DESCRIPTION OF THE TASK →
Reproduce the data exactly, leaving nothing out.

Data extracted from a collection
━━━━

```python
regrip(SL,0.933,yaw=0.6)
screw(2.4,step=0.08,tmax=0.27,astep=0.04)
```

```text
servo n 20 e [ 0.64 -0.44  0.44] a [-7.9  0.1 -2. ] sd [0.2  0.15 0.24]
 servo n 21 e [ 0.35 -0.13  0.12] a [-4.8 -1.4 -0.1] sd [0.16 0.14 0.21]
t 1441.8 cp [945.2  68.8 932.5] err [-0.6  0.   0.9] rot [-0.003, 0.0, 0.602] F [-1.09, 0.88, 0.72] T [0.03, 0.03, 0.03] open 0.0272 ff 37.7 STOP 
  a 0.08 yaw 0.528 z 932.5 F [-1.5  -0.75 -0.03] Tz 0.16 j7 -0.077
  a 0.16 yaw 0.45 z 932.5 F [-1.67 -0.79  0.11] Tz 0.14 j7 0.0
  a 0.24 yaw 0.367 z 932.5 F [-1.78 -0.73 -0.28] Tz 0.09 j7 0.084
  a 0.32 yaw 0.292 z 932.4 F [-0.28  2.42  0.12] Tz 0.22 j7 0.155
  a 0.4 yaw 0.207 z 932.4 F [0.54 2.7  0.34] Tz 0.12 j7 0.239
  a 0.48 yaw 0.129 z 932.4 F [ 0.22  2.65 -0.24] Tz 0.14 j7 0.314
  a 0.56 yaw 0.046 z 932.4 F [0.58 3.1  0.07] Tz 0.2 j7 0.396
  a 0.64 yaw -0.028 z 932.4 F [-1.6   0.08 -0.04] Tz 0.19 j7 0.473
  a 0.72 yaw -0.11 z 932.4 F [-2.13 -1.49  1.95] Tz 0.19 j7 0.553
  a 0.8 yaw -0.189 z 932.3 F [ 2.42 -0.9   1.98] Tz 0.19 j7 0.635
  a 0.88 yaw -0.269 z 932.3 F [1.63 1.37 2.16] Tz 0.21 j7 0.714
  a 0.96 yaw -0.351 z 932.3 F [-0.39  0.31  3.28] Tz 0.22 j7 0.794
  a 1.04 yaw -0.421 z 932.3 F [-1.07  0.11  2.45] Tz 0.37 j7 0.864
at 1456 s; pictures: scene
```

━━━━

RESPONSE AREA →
```python
regrip(SL,0.933,yaw=0.6)
screw(2.4,step=0.08,tmax=0.27,astep=0.04)
```

```text
servo n 20 e [ 0.64 -0.44  0.44] a [-7.9  0.1 -2. ] sd [0.2  0.15 0.24]
 servo n 21 e [ 0.35 -0.13  0.12] a [-4.8 -1.4 -0.1] sd [0.16 0.14 0.21]
t 1441.8 cp [945.2  68.8 932.5] err [-0.6  0.   0.9] rot [-0.003, 0.0, 0.602] F [-1.09, 0.88, 0.72] T [0.03, 0.03, 0.03] open 0.0272 ff 37.7 STOP 
  a 0.08 yaw 0.528 z 932.5 F [-1.5  -0.75 -0.03] Tz 0.16 j7 -0.077
  a 0.16 yaw 0.45 z 932.5 F [-1.67 -0.79  0.11] Tz 0.14 j7 0.0
  a 0.24 yaw 0.367 z 932.5 F [-1.78 -0.73 -0.28] Tz 0.09 j7 0.084
  a 0.32 yaw 0.292 z 932.4 F [-0.28  2.42  0.12] Tz 0.22 j7 0.155
  a 0.4 yaw 0.207 z 932.4 F [0.54 2.7  0.34] Tz 0.12 j7 0.239
  a 0.48 yaw 0.129 z 932.4 F [ 0.22  2.65 -0.24] Tz 0.14 j7 0.314
  a 0.56 yaw 0.046 z 932.4 F [0.58 3.1  0.07] Tz 0.2 j7 0.396
  a 0.64 yaw -0.028 z 932.4 F [-1.6   0.08 -0.04] Tz 0.19 j7 0.473
  a 0.72 yaw -0.11 z 932.4 F [-2.13 -1.49  1.95] Tz 0.19 j7 0.553
  a 0.8 yaw -0.189 z 932.3 F [ 2.42 -0.9   1.98] Tz 0.19 j7 0.635
  a 0.88 yaw -0.269 z 932.3 F [1.63 1.37 2.16] Tz 0.21 j7 0.714
  a 0.96 yaw -0.351 z 932.3 F [-0.39  0.31  3.28] Tz 0.22 j7 0.794
  a 1.04 yaw -0.421 z 932.3 F [-1.07  0.11  2.45] Tz 0.37 j7 0.864
at 1456 s; pictures: scene
```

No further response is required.